In November 2017, Serra was chosen as the inaugural recipient of the Vernon Smith Ascending Scholar Prize. The prize—named after the 2002 Nobel Prize in Economics winner, Vernon Smith—is a “budding genius” award granted by the International Foundation for Research in Experimental Economics (IFREE) to an exceptional scholar in the field of experimental economics.
Read Dr. Serra’s full biography.

Dr. Gyu Sang Shim
Instructional Assistant Professor, Bush School DC
Gyu Sang Shim, PhD, is a Lecturer at Texas A&M’s Bush School of Government and Public Service in Washington, D.C. Dr. Shim receives his PhD in Political Science from the University of Rochester (2022). He obtained his MA degree in Political Science and MS degree in Economics from Purdue University (2017), and graduated from Konkuk University, Seoul, Korea with a BA degree in Political Science (2012).
Dr. Shim’s research highlights that firms have diverse political backgrounds, and they leverage that against investment risks. He applies formal theory and implements quantitative analysis of firm-level datasets to study how multinational corporations handle political risks such as the host government’s policy changes, armed conflicts, social protests, and investment screening.

Aileen Teague
Assistant Professor, The Bush School of Government & Public Service
Dr. Aileen Teague is an Assistant Professor of International Affairs at Texas A&M’s Bush School of Government & Public Service.

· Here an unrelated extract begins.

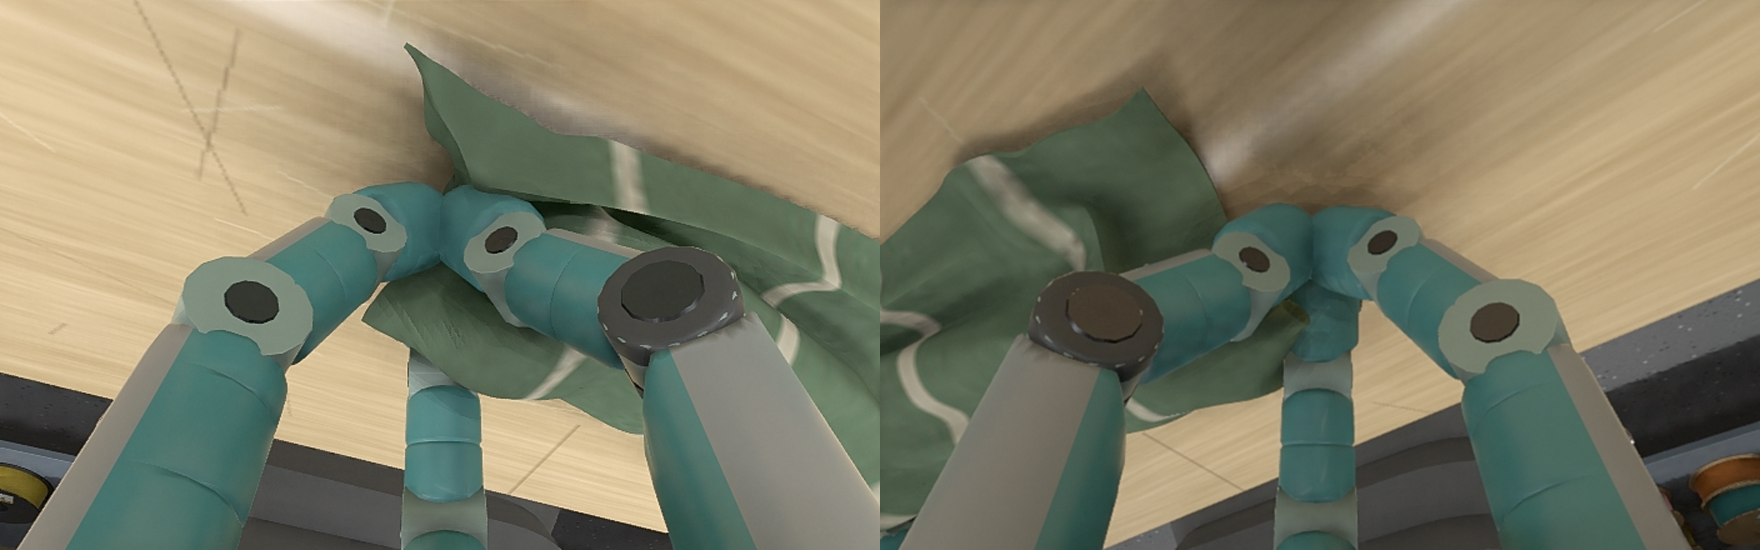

She teaches classes on American history and US relations with Mexico and Latin America as well as thematic courses addressing issues such as interventionism, drug enforcement, national security, and addiction in US society. Dr. Teague enjoys providing a voice on how history has shaped current social and political issues. Her research focuses broadly on issues of interventionism and militarization, incorporating top-down and bottom-up perspectives to understand the effects of US policies on foreign societies.
She earned her PhD in history from Vanderbilt University, served in the US Marine Corps, and held a postdoctoral fellowship at Brown University’s Watson Institute for International and Public Affairs before joining the Bush School.